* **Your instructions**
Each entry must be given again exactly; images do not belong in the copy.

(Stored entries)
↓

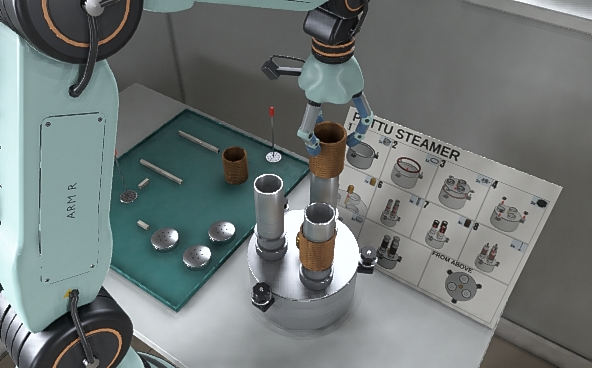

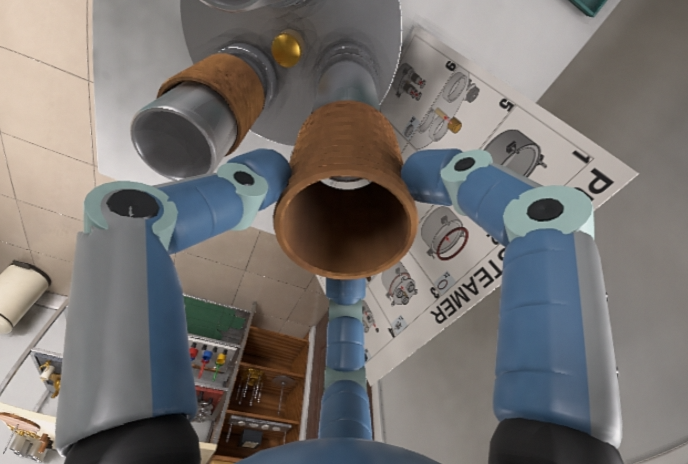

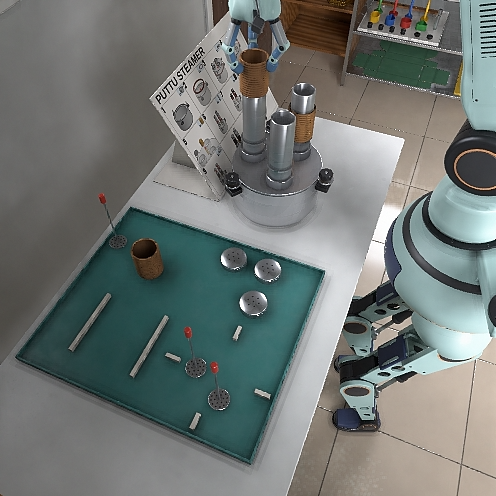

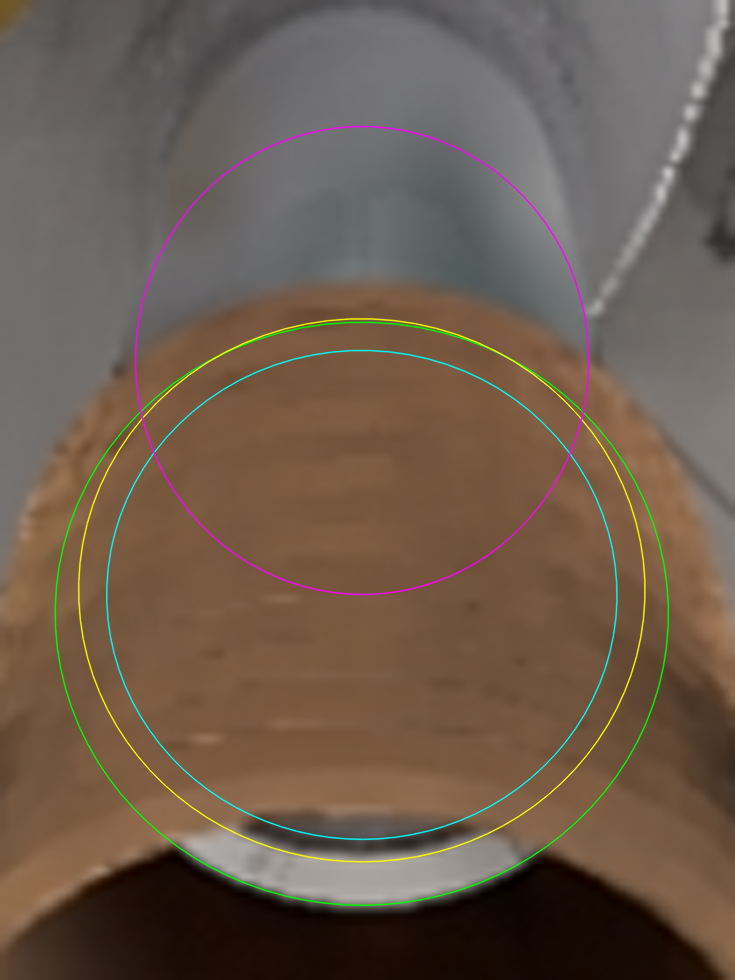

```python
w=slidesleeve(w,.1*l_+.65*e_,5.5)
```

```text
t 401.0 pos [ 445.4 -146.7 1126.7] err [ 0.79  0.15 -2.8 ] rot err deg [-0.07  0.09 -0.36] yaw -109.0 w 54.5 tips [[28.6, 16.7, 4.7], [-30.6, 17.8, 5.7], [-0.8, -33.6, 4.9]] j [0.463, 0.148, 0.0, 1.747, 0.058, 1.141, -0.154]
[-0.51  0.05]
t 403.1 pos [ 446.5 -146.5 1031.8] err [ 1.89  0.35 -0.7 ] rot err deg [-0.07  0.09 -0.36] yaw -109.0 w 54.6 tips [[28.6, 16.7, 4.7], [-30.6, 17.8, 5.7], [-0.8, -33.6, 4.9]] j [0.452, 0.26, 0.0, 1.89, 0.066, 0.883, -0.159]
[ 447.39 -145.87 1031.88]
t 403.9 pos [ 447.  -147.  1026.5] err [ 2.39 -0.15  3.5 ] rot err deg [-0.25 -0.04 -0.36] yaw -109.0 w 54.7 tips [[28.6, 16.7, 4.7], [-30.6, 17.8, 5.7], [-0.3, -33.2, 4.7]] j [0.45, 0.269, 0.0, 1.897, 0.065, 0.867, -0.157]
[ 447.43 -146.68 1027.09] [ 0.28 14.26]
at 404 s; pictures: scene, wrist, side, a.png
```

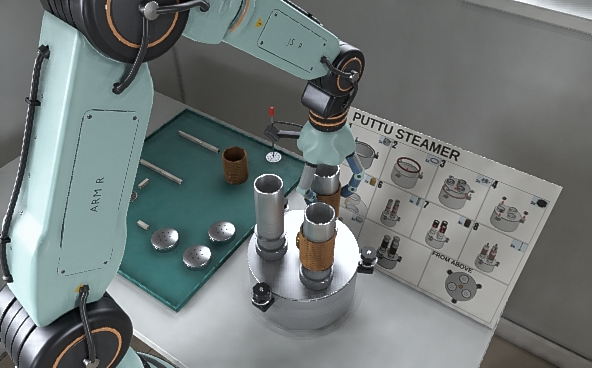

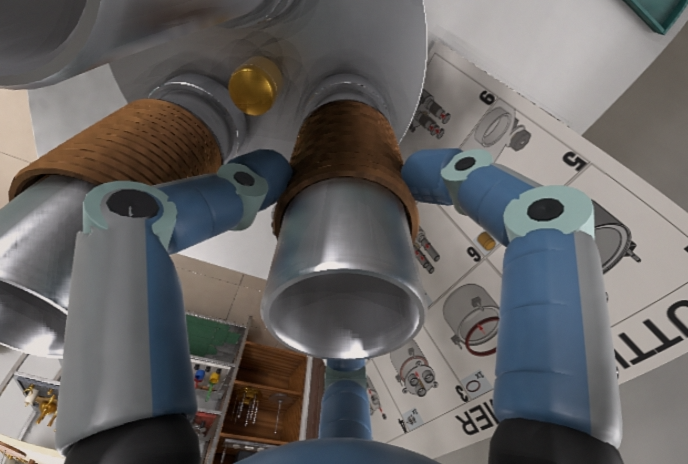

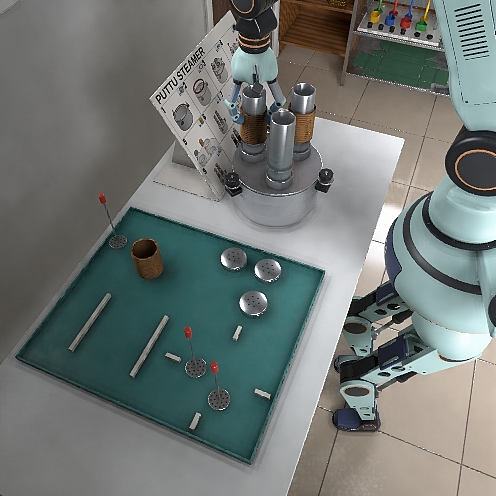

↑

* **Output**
```python
w=slidesleeve(w,.1*l_+.65*e_,5.5)
```

```text
t 401.0 pos [ 445.4 -146.7 1126.7] err [ 0.79  0.15 -2.8 ] rot err deg [-0.07  0.09 -0.36] yaw -109.0 w 54.5 tips [[28.6, 16.7, 4.7], [-30.6, 17.8, 5.7], [-0.8, -33.6, 4.9]] j [0.463, 0.148, 0.0, 1.747, 0.058, 1.141, -0.154]
[-0.51  0.05]
t 403.1 pos [ 446.5 -146.5 1031.8] err [ 1.89  0.35 -0.7 ] rot err deg [-0.07  0.09 -0.36] yaw -109.0 w 54.6 tips [[28.6, 16.7, 4.7], [-30.6, 17.8, 5.7], [-0.8, -33.6, 4.9]] j [0.452, 0.26, 0.0, 1.89, 0.066, 0.883, -0.159]
[ 447.39 -145.87 1031.88]
t 403.9 pos [ 447.  -147.  1026.5] err [ 2.39 -0.15  3.5 ] rot err deg [-0.25 -0.04 -0.36] yaw -109.0 w 54.7 tips [[28.6, 16.7, 4.7], [-30.6, 17.8, 5.7], [-0.3, -33.2, 4.7]] j [0.45, 0.269, 0.0, 1.897, 0.065, 0.867, -0.157]
[ 447.43 -146.68 1027.09] [ 0.28 14.26]
at 404 s; pictures: scene, wrist, side, a.png
```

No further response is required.